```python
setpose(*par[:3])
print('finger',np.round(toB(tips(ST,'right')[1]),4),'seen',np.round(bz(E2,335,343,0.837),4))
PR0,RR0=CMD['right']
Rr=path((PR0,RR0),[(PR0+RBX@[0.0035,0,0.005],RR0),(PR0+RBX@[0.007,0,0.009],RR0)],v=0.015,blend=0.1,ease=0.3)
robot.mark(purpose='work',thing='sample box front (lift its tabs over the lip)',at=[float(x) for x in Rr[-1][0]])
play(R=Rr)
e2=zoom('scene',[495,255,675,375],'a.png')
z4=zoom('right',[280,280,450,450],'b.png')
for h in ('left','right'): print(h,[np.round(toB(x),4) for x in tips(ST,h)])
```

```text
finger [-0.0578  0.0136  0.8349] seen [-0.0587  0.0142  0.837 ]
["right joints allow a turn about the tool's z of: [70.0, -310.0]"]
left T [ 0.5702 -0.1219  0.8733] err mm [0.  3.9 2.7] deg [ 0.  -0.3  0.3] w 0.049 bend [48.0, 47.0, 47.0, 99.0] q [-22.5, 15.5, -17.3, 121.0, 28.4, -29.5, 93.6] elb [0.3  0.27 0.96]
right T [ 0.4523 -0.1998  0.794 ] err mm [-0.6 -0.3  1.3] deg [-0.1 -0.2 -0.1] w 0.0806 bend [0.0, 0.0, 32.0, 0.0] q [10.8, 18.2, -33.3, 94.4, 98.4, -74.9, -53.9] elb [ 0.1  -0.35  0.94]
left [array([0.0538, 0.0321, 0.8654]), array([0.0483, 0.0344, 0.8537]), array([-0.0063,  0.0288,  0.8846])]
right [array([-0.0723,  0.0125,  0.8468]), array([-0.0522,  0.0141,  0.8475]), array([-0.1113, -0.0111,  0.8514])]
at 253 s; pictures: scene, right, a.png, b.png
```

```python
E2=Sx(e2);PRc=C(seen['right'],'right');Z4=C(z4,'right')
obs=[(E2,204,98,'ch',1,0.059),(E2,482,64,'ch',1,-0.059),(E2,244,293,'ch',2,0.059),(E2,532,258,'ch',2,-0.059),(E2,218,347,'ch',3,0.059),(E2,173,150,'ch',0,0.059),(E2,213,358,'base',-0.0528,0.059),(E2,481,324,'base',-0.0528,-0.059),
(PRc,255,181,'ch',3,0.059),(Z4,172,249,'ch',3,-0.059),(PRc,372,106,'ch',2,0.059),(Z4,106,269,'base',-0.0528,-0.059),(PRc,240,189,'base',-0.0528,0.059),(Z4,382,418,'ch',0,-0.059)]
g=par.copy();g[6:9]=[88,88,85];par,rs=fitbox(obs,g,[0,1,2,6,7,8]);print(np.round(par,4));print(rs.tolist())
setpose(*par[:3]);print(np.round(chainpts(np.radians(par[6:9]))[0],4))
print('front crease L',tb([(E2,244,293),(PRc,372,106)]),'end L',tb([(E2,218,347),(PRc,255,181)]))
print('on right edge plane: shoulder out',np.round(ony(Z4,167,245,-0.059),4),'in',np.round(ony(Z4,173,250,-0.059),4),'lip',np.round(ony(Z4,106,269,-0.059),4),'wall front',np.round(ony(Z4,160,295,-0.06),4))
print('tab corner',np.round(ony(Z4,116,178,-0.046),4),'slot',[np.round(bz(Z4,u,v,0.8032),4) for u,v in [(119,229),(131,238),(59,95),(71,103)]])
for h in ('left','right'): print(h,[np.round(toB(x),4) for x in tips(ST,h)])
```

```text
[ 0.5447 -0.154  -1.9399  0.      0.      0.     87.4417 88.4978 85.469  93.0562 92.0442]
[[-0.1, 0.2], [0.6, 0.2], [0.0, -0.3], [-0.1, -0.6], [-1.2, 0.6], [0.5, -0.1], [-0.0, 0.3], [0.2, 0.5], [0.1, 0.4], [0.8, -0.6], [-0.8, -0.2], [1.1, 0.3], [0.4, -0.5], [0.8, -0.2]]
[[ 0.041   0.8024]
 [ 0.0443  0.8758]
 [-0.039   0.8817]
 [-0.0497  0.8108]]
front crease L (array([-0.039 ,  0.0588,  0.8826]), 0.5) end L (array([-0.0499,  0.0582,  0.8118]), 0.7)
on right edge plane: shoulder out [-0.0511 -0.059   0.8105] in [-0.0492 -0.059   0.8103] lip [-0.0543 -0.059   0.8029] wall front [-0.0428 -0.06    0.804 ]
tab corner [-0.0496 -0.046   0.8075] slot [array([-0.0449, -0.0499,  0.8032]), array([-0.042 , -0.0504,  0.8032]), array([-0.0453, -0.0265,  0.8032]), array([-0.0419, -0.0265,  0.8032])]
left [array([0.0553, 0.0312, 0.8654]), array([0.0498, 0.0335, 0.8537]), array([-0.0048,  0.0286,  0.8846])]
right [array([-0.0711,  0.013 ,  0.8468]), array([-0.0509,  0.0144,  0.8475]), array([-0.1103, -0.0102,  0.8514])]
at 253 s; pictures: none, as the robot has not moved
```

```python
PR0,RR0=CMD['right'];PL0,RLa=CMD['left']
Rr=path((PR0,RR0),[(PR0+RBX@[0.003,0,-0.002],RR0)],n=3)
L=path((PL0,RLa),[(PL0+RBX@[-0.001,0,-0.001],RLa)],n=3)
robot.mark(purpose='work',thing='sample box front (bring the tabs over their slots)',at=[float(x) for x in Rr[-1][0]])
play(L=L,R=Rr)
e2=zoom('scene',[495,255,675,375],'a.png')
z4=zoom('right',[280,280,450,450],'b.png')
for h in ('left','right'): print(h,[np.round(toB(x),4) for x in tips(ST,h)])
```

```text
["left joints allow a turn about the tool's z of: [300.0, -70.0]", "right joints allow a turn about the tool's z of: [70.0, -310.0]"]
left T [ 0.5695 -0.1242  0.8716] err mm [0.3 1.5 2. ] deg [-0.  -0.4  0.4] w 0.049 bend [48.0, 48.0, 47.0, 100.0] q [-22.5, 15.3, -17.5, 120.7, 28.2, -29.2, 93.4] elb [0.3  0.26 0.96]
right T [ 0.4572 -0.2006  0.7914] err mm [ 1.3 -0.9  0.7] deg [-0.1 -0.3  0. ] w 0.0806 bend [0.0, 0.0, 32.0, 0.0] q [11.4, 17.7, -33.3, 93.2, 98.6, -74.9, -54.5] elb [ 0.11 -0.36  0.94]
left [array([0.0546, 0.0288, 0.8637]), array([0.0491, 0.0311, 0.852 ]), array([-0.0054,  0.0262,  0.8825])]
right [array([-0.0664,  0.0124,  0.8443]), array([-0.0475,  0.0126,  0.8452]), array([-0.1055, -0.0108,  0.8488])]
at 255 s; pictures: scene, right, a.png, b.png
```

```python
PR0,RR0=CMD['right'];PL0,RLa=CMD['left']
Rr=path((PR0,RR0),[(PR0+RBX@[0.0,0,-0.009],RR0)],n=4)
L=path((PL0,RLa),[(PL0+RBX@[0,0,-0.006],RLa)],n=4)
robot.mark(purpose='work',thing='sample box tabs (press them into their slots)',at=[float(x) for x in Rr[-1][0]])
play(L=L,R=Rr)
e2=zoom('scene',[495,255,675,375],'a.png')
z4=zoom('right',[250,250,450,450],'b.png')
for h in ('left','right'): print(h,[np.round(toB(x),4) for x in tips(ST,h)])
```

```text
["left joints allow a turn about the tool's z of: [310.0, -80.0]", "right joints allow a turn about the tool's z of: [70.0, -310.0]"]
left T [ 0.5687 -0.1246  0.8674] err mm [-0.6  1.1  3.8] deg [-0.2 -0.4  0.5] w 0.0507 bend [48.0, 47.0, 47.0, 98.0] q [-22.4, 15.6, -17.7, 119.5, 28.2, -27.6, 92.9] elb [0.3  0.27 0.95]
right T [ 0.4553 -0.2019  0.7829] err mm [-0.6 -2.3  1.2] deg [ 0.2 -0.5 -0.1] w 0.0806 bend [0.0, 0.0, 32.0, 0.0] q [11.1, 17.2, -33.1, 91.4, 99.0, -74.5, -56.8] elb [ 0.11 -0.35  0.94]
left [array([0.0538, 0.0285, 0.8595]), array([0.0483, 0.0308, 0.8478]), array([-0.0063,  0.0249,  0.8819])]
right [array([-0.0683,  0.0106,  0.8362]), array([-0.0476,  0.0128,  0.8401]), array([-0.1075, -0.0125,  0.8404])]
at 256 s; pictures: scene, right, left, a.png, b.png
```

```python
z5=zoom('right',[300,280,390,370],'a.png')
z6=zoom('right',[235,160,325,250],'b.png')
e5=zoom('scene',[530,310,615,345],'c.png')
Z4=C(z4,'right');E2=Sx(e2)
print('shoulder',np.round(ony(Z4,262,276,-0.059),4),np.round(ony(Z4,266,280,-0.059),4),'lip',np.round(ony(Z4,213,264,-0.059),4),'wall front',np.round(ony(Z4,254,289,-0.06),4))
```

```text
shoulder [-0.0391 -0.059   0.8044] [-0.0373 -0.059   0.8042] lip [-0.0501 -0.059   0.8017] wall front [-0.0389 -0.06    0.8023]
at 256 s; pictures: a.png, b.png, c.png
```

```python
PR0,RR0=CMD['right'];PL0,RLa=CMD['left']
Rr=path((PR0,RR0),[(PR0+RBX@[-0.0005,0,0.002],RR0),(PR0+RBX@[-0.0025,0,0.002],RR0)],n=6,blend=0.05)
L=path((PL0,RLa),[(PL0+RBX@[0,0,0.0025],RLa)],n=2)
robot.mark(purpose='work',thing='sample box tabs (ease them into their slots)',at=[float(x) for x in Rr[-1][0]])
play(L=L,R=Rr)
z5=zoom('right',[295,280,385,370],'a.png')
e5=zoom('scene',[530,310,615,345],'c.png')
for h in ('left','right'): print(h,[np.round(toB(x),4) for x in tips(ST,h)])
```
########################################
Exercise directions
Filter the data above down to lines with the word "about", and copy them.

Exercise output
["right joints allow a turn about the tool's z of: [70.0, -310.0]"]
["left joints allow a turn about the tool's z of: [300.0, -70.0]", "right joints allow a turn about the tool's z of: [70.0, -310.0]"]
["left joints allow a turn about the tool's z of: [310.0, -80.0]", "right joints allow a turn about the tool's z of: [70.0, -310.0]"]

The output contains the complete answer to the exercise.